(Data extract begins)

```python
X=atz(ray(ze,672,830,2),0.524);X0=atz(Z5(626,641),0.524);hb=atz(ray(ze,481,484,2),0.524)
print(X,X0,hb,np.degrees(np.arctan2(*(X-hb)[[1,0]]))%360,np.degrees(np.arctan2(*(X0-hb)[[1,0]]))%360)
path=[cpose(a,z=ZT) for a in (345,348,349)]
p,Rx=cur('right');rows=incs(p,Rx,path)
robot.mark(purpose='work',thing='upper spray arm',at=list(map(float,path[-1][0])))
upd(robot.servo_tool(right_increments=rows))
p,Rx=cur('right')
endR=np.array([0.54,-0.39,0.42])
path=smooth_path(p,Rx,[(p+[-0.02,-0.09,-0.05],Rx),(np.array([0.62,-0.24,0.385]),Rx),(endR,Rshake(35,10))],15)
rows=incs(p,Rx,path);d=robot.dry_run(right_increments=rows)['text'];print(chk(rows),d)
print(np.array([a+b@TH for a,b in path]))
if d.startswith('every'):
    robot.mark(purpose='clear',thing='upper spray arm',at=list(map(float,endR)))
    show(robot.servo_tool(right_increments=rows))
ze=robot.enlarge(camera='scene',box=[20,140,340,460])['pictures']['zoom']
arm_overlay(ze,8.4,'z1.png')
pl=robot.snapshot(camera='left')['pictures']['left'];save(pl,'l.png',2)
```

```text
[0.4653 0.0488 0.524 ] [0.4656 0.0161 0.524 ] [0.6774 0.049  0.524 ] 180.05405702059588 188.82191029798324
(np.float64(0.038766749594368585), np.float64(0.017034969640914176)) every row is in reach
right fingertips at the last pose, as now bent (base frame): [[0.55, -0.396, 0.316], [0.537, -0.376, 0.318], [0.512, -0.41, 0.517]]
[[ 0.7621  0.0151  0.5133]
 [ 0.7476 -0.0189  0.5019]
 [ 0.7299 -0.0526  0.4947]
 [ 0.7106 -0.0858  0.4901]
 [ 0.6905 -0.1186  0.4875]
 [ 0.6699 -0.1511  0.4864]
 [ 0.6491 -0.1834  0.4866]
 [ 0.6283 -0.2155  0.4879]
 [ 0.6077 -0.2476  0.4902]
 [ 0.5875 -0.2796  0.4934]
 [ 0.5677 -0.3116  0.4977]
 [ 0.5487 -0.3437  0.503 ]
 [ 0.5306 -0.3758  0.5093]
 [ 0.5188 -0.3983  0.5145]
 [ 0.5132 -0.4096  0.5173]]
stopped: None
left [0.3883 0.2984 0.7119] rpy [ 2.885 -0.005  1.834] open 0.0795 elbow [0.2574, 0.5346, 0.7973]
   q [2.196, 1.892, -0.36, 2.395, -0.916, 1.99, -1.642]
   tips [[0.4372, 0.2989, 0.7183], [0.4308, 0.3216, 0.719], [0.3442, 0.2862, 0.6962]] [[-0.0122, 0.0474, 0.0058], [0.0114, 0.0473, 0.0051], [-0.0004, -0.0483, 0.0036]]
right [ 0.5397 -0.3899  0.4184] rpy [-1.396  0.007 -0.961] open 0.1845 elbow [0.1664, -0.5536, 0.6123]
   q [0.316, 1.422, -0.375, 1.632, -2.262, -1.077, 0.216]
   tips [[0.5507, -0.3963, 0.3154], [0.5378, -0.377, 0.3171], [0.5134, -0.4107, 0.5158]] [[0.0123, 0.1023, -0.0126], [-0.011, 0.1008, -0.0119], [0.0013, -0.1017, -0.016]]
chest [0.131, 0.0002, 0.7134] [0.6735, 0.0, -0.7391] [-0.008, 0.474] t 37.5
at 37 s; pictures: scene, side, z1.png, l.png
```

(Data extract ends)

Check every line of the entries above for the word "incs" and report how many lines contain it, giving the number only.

2